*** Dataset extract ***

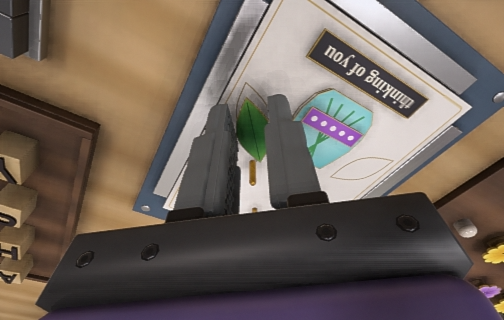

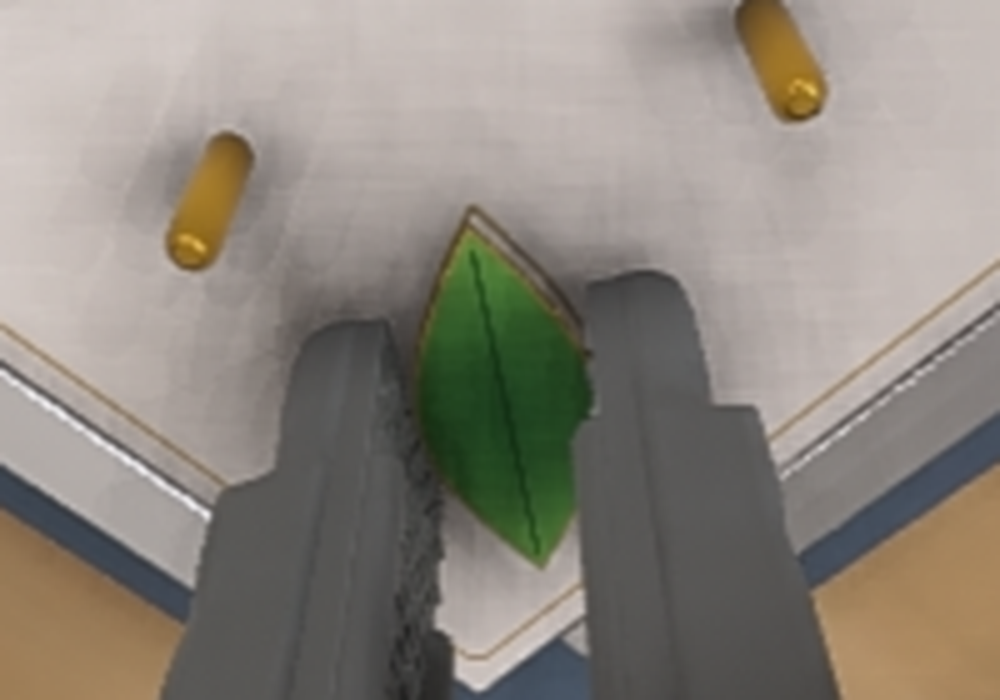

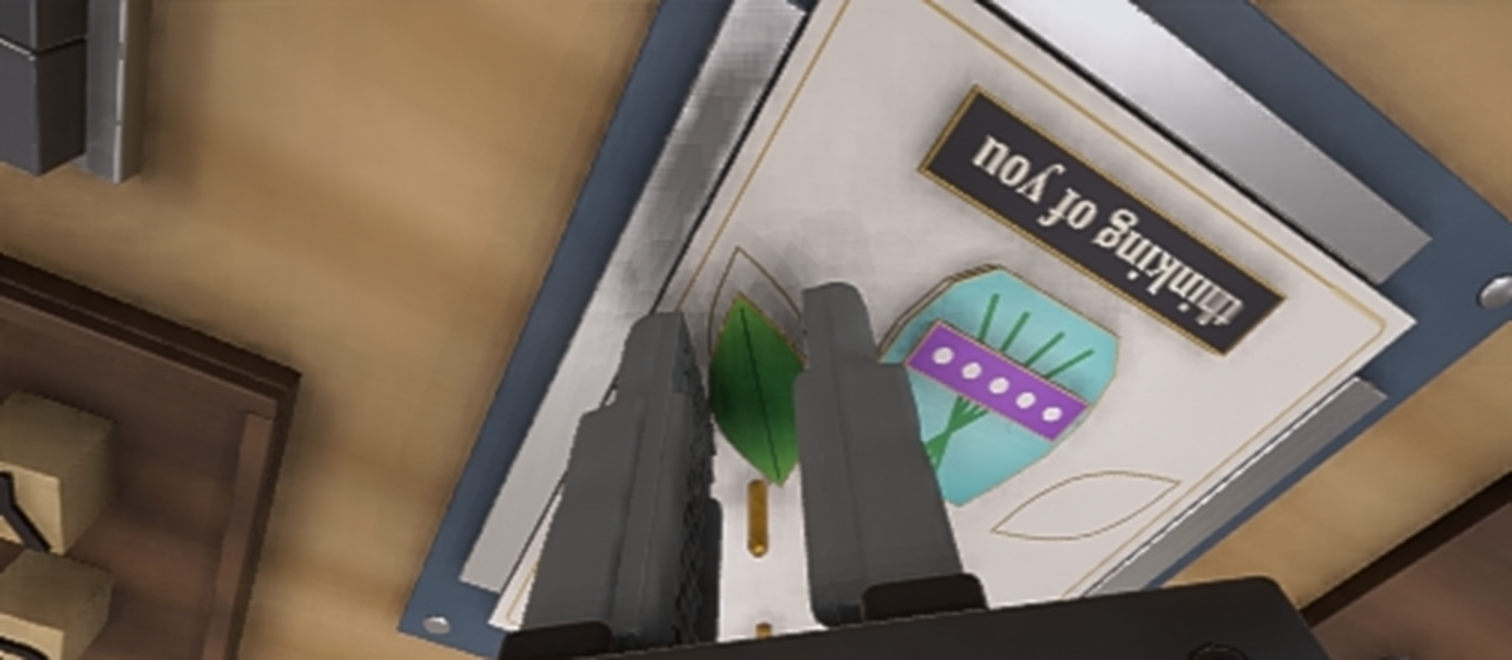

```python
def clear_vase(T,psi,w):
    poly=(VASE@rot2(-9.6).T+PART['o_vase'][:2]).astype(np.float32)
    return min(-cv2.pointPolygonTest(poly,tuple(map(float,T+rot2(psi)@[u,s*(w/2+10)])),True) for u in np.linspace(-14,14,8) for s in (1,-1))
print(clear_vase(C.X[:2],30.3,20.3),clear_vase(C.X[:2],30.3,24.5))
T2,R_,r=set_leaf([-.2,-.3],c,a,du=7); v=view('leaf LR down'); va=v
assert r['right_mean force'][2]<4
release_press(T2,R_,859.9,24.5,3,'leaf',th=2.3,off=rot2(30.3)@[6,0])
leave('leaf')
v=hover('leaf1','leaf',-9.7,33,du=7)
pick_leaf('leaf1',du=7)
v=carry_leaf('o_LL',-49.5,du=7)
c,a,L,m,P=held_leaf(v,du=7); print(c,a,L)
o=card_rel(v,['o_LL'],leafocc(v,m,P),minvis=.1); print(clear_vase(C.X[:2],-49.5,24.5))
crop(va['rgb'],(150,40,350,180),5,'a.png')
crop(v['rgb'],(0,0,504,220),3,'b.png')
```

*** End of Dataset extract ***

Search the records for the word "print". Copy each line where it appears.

print(clear_vase(C.X[:2],30.3,20.3),clear_vase(C.X[:2],30.3,24.5))
c,a,L,m,P=held_leaf(v,du=7); print(c,a,L)
o=card_rel(v,['o_LL'],leafocc(v,m,P),minvis=.1); print(clear_vase(C.X[:2],-49.5,24.5))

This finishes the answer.